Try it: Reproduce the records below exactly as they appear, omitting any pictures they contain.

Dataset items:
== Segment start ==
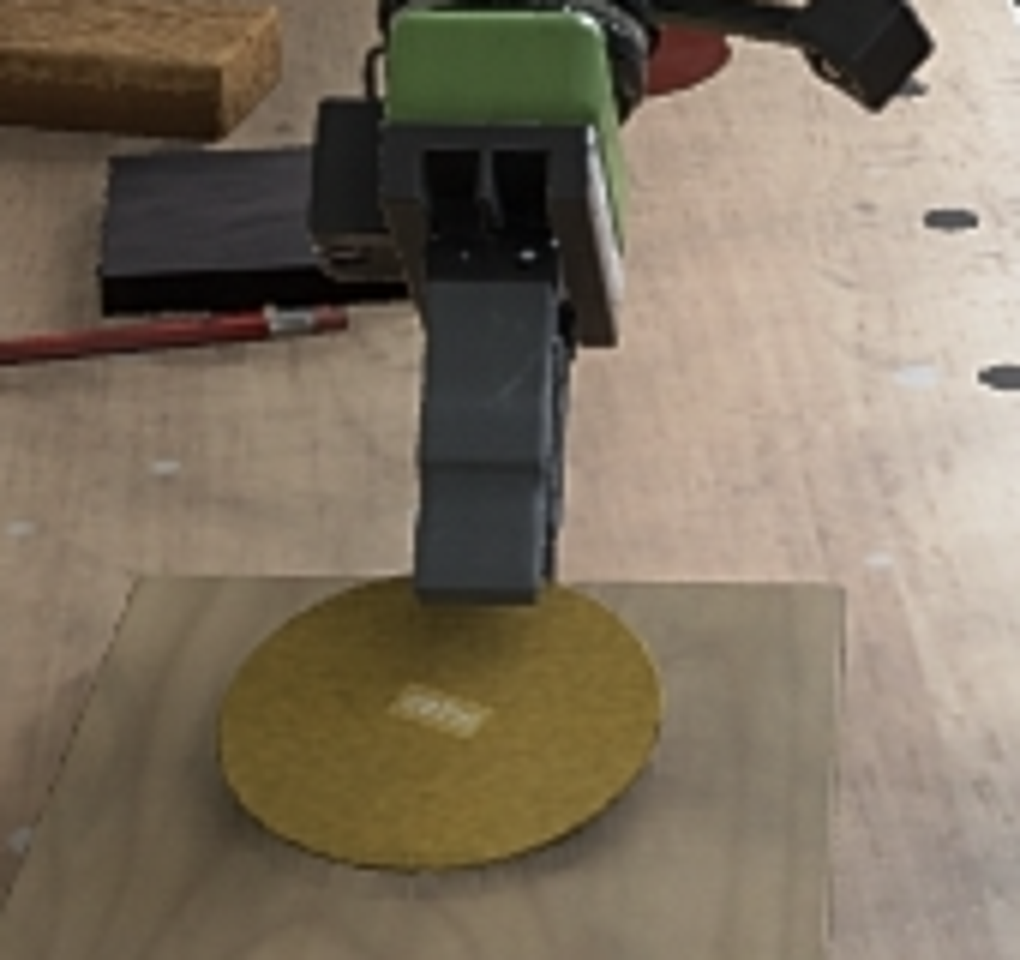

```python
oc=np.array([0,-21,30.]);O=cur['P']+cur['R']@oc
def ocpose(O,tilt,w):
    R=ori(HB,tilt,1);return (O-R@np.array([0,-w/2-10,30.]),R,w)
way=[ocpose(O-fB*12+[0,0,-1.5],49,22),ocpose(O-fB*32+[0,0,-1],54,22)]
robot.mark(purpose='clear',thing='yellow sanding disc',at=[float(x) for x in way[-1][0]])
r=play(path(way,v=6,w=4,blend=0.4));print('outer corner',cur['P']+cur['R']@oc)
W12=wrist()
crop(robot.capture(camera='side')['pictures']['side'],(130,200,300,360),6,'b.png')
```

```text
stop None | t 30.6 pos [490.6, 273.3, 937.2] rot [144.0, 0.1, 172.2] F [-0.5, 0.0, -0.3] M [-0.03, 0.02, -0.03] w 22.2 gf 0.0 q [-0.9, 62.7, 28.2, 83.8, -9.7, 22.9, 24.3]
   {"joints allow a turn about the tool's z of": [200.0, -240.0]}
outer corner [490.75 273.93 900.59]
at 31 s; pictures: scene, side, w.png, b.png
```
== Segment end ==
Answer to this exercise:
```python
oc=np.array([0,-21,30.]);O=cur['P']+cur['R']@oc
def ocpose(O,tilt,w):
    R=ori(HB,tilt,1);return (O-R@np.array([0,-w/2-10,30.]),R,w)
way=[ocpose(O-fB*12+[0,0,-1.5],49,22),ocpose(O-fB*32+[0,0,-1],54,22)]
robot.mark(purpose='clear',thing='yellow sanding disc',at=[float(x) for x in way[-1][0]])
r=play(path(way,v=6,w=4,blend=0.4));print('outer corner',cur['P']+cur['R']@oc)
W12=wrist()
crop(robot.capture(camera='side')['pictures']['side'],(130,200,300,360),6,'b.png')
```

```text
stop None | t 30.6 pos [490.6, 273.3, 937.2] rot [144.0, 0.1, 172.2] F [-0.5, 0.0, -0.3] M [-0.03, 0.02, -0.03] w 22.2 gf 0.0 q [-0.9, 62.7, 28.2, 83.8, -9.7, 22.9, 24.3]
   {"joints allow a turn about the tool's z of": [200.0, -240.0]}
outer corner [490.75 273.93 900.59]
at 31 s; pictures: scene, side, w.png, b.png
```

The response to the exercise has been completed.